Thursday, August 4, 2011

The Problem With Socialized Health Care

One of my co-interns went on a well justified rant today about the problem with socialized medicine.   At the county hospital, all the doc's are salaried.  I'd like to think that most of them still work hard and do what's best for their patients, but there are always exceptions.

In one particular department, where most specialists would be raking in the dough by billing for specialized procedures, the contrast is striking.  At a private hospital, these would be the docs drooling over every possible procedure and making obscene salaries because of it.  But at County, you have to beg and plea to get them to do anything at all.  They are only in house from 10am to 3pm (with a few hours for lunch), and will not EVER come in outside those hours for anything less than a catastrophic emergency.  They don't get paid per procedure, so they aim to do as little work each day as possible.  And will gladly admit it.

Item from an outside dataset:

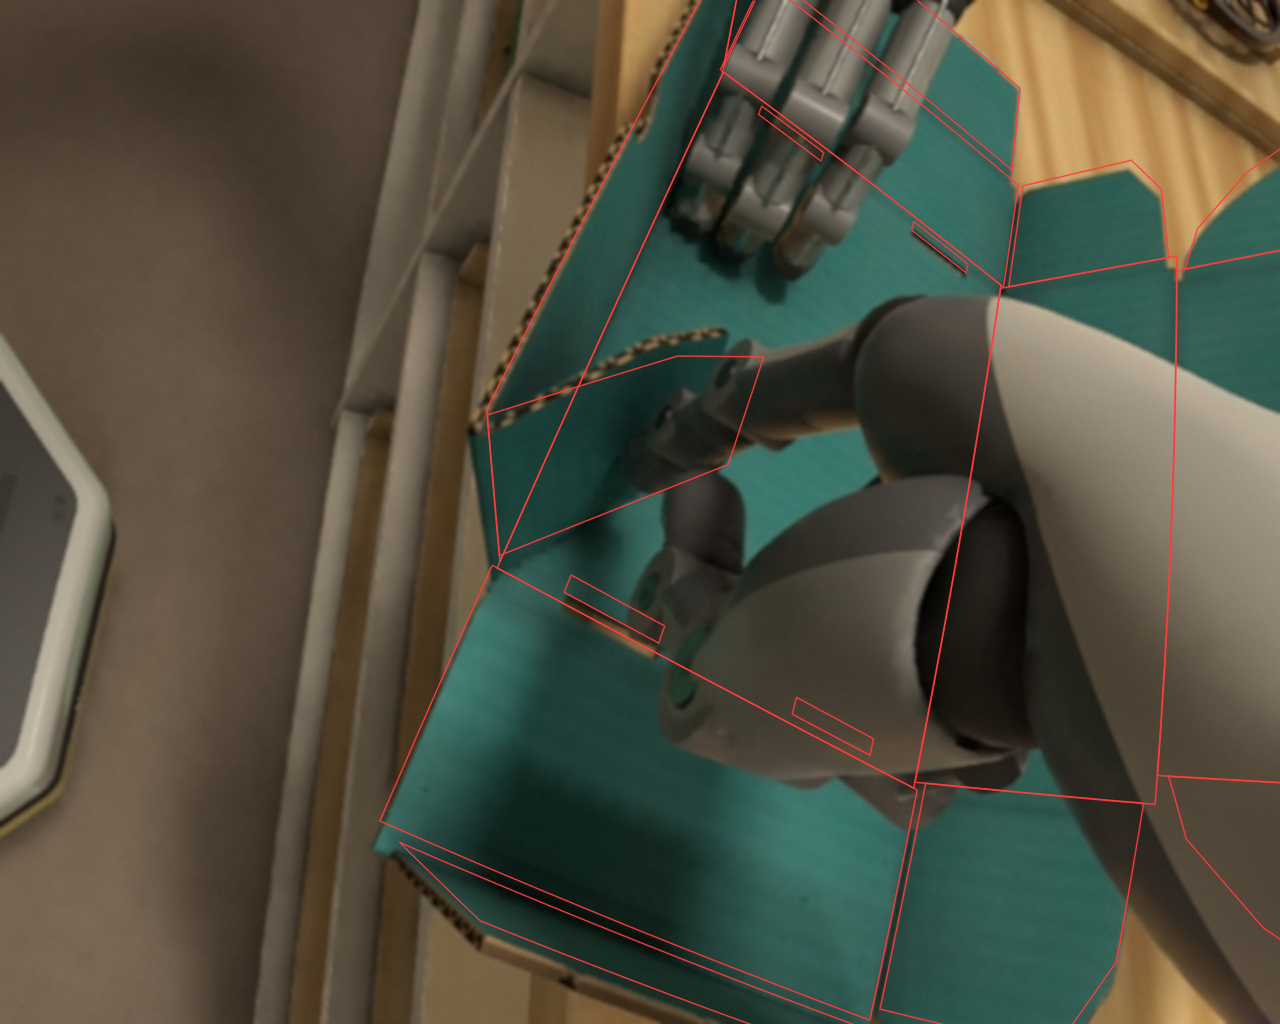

But that misses the whole other side of socialized medicine.   It overlooks the patient with no insurance who is getting a life saving Whipple tomorrow for an otherwise incurable pancreatic cancer.  And the undocumented illegal immigrant who has has been wholly cared for in his last days of life with the upmost dignity and respect without question, relieving his family from some of the related anxiety and fear that otherwise accompanied his passing.  And the patient who missed her OR date because she couldn't afford the bus fare to get to the hospital; and we gladly rescheduled her without berating her behind her back for ruining our carefully constructed OR schedule. 

Yes, salaried doctors might get lazy.   Yes, unionized nurses might not work as hard.  But God help me if I ever have to tell a patient that I can't operate because he can't pay.  I'd rather fight tooth and nail against an inefficient and frustrating system, than reject those most of need of my services.